Carlos had asked me a number of times to go with him to the Boys & Girls Club. I was a surly teenager and felt acutely impoverished and small in everything I did. High school gave me enough angst already, why would I want to get to know more kids outside of school?

But Carlos was tenacious: “There’s a guy there, Bill. He’s in the art room. He’s really great.” In those months of gentle nudging, Carlos only mentioned the art room, the place kids would go to work on visual art projects, as a reason to check the club out — and to talk to this Bill guy. I finally caved and he accompanied me one day after school to a run-down community building in the Mission District.

Bill was in his 60s at the time, wore tasteful sweaters, slacks, and loafers always, and kept his hair and mustache meticulously coiffed. The only radio station I ever heard him listen to was KKSF 103.7, smooth jazz. Bill was sprightly and energetic and kept the room neat despite the kids much younger than me tearing into the art supplies all day.

He painted like a master, was a boxer in his youth, and had one of the sharpest tongues I’ve ever experienced. He seemed to hate overconfidence and meanness, and I heard him verbally take down fellow teenagers in ways we’d gossip about later if he caught any whiff of that dookie in his room.

“Ey! Don’t steal her crayons!”
“But she bein’ hella stupid!”
“You’re 17, dude! She’s a kid! I’m gonna treat you like a baby if you act like one. Aww babbyyyy, should I get the Legos out for you? Pfffft, get out.”

But he liked Carlos and me and treated us more like art mentees, shaking our hands to greet us and “give us our respect.” He’d offer a hearty “Fuck ’em!” as advice whenever we became overly concerned about people who didn’t matter and he gave us guff if he sensed we halfassed a drawing. He knew when we weren’t working at our best: It had never occurred to me that if I felt I drew sloppily, it would be reflected in the actual work, because before that point, it honestly didn’t seem like people noticed or cared.

Bill loved to drop art wisdom in the form of phrases that I still abide by to this day, the one I find extra notable in my older age being “you walk on water ’cuz you know where the rocks are.” And the thing is that Bill was teaching us where the rocks were: I was at the lowest point of my life and here was the first honest-to-god mentor I had. The direct lessons about the art were important, yes, but I also learned that I was valuable enough to use the nice art supplies.
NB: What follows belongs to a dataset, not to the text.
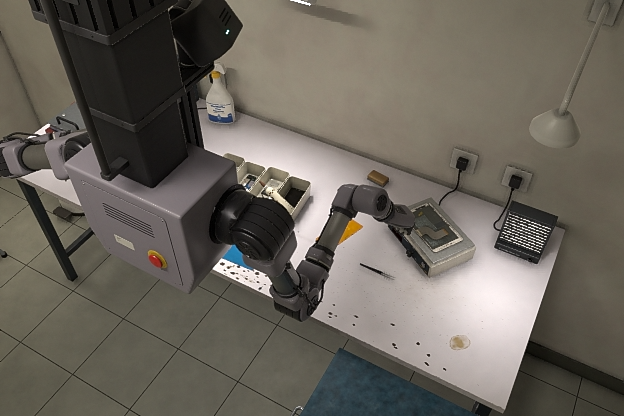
That it wasn’t a gaffe to have me draw on a nice piece of illustration board, even though my work was not “fine art.” That it’s useful to take criticism but useless to take shit.

And I’m still getting the hang of it, but I’m lucky there have been so many rocks on my path.

[Illustration courtesy of the author, about which, she explains, “Drawing of Bill that Carlos and I collaborated on during one of those moments that Bill was calling out our shoddy work. He just looked at what we were drawing mid-rant and laughed.”]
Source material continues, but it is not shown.